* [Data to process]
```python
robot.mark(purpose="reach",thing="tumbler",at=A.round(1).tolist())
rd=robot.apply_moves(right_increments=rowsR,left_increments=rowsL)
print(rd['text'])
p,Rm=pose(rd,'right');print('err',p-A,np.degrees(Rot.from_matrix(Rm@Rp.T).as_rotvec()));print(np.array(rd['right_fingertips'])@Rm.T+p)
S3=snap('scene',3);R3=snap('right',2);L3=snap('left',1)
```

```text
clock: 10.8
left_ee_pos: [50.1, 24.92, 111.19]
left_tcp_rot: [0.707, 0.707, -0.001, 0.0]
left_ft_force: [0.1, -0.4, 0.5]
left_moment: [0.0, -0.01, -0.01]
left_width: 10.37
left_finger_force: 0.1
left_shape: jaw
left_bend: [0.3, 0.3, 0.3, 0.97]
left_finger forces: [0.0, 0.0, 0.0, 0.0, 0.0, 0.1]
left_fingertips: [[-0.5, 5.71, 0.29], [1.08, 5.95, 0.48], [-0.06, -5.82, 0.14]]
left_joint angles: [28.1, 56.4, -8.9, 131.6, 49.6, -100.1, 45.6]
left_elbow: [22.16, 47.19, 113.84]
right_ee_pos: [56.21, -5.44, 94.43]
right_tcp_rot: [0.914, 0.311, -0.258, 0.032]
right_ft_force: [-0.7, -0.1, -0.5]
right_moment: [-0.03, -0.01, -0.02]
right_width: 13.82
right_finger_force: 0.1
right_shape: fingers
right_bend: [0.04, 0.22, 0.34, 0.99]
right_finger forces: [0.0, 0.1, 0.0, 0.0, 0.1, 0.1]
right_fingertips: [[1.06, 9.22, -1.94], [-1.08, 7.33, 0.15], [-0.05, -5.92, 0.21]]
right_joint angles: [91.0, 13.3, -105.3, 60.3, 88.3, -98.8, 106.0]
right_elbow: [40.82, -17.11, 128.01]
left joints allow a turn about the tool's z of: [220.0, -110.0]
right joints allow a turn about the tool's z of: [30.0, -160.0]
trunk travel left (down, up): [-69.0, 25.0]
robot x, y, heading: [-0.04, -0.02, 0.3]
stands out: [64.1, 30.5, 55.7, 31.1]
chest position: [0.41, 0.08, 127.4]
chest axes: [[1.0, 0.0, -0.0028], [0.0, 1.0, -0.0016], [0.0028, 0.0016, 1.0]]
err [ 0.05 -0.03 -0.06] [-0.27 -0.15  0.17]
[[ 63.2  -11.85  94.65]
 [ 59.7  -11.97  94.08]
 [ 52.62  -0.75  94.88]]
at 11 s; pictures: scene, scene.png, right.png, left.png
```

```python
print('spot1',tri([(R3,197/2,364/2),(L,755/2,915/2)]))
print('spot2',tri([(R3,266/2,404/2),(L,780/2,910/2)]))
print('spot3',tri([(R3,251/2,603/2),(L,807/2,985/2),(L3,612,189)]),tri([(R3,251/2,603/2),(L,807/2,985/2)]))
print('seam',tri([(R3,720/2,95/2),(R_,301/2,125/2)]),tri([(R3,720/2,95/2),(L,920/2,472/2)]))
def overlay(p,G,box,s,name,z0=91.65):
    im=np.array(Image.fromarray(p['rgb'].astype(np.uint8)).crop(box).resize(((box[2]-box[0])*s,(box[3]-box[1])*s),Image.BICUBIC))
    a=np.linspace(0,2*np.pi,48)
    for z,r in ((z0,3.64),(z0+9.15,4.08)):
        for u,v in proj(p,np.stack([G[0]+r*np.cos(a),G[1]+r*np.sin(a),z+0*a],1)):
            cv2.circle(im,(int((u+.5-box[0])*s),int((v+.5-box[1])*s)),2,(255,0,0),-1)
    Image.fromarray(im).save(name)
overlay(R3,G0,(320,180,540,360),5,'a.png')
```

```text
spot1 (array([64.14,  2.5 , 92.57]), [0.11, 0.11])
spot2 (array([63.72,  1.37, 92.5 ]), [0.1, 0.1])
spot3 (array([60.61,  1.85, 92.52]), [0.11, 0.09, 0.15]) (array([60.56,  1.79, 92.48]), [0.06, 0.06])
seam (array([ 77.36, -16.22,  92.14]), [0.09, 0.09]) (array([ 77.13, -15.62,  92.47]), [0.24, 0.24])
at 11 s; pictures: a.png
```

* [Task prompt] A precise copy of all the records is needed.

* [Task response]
```python
robot.mark(purpose="reach",thing="tumbler",at=A.round(1).tolist())
rd=robot.apply_moves(right_increments=rowsR,left_increments=rowsL)
print(rd['text'])
p,Rm=pose(rd,'right');print('err',p-A,np.degrees(Rot.from_matrix(Rm@Rp.T).as_rotvec()));print(np.array(rd['right_fingertips'])@Rm.T+p)
S3=snap('scene',3);R3=snap('right',2);L3=snap('left',1)
```

```text
clock: 10.8
left_ee_pos: [50.1, 24.92, 111.19]
left_tcp_rot: [0.707, 0.707, -0.001, 0.0]
left_ft_force: [0.1, -0.4, 0.5]
left_moment: [0.0, -0.01, -0.01]
left_width: 10.37
left_finger_force: 0.1
left_shape: jaw
left_bend: [0.3, 0.3, 0.3, 0.97]
left_finger forces: [0.0, 0.0, 0.0, 0.0, 0.0, 0.1]
left_fingertips: [[-0.5, 5.71, 0.29], [1.08, 5.95, 0.48], [-0.06, -5.82, 0.14]]
left_joint angles: [28.1, 56.4, -8.9, 131.6, 49.6, -100.1, 45.6]
left_elbow: [22.16, 47.19, 113.84]
right_ee_pos: [56.21, -5.44, 94.43]
right_tcp_rot: [0.914, 0.311, -0.258, 0.032]
right_ft_force: [-0.7, -0.1, -0.5]
right_moment: [-0.03, -0.01, -0.02]
right_width: 13.82
right_finger_force: 0.1
right_shape: fingers
right_bend: [0.04, 0.22, 0.34, 0.99]
right_finger forces: [0.0, 0.1, 0.0, 0.0, 0.1, 0.1]
right_fingertips: [[1.06, 9.22, -1.94], [-1.08, 7.33, 0.15], [-0.05, -5.92, 0.21]]
right_joint angles: [91.0, 13.3, -105.3, 60.3, 88.3, -98.8, 106.0]
right_elbow: [40.82, -17.11, 128.01]
left joints allow a turn about the tool's z of: [220.0, -110.0]
right joints allow a turn about the tool's z of: [30.0, -160.0]
trunk travel left (down, up): [-69.0, 25.0]
robot x, y, heading: [-0.04, -0.02, 0.3]
stands out: [64.1, 30.5, 55.7, 31.1]
chest position: [0.41, 0.08, 127.4]
chest axes: [[1.0, 0.0, -0.0028], [0.0, 1.0, -0.0016], [0.0028, 0.0016, 1.0]]
err [ 0.05 -0.03 -0.06] [-0.27 -0.15  0.17]
[[ 63.2  -11.85  94.65]
 [ 59.7  -11.97  94.08]
 [ 52.62  -0.75  94.88]]
at 11 s; pictures: scene, scene.png, right.png, left.png
```

```python
print('spot1',tri([(R3,197/2,364/2),(L,755/2,915/2)]))
print('spot2',tri([(R3,266/2,404/2),(L,780/2,910/2)]))
print('spot3',tri([(R3,251/2,603/2),(L,807/2,985/2),(L3,612,189)]),tri([(R3,251/2,603/2),(L,807/2,985/2)]))
print('seam',tri([(R3,720/2,95/2),(R_,301/2,125/2)]),tri([(R3,720/2,95/2),(L,920/2,472/2)]))
def overlay(p,G,box,s,name,z0=91.65):
    im=np.array(Image.fromarray(p['rgb'].astype(np.uint8)).crop(box).resize(((box[2]-box[0])*s,(box[3]-box[1])*s),Image.BICUBIC))
    a=np.linspace(0,2*np.pi,48)
    for z,r in ((z0,3.64),(z0+9.15,4.08)):
        for u,v in proj(p,np.stack([G[0]+r*np.cos(a),G[1]+r*np.sin(a),z+0*a],1)):
            cv2.circle(im,(int((u+.5-box[0])*s),int((v+.5-box[1])*s)),2,(255,0,0),-1)
    Image.fromarray(im).save(name)
overlay(R3,G0,(320,180,540,360),5,'a.png')
```

```text
spot1 (array([64.14,  2.5 , 92.57]), [0.11, 0.11])
spot2 (array([63.72,  1.37, 92.5 ]), [0.1, 0.1])
spot3 (array([60.61,  1.85, 92.52]), [0.11, 0.09, 0.15]) (array([60.56,  1.79, 92.48]), [0.06, 0.06])
seam (array([ 77.36, -16.22,  92.14]), [0.09, 0.09]) (array([ 77.13, -15.62,  92.47]), [0.24, 0.24])
at 11 s; pictures: a.png
```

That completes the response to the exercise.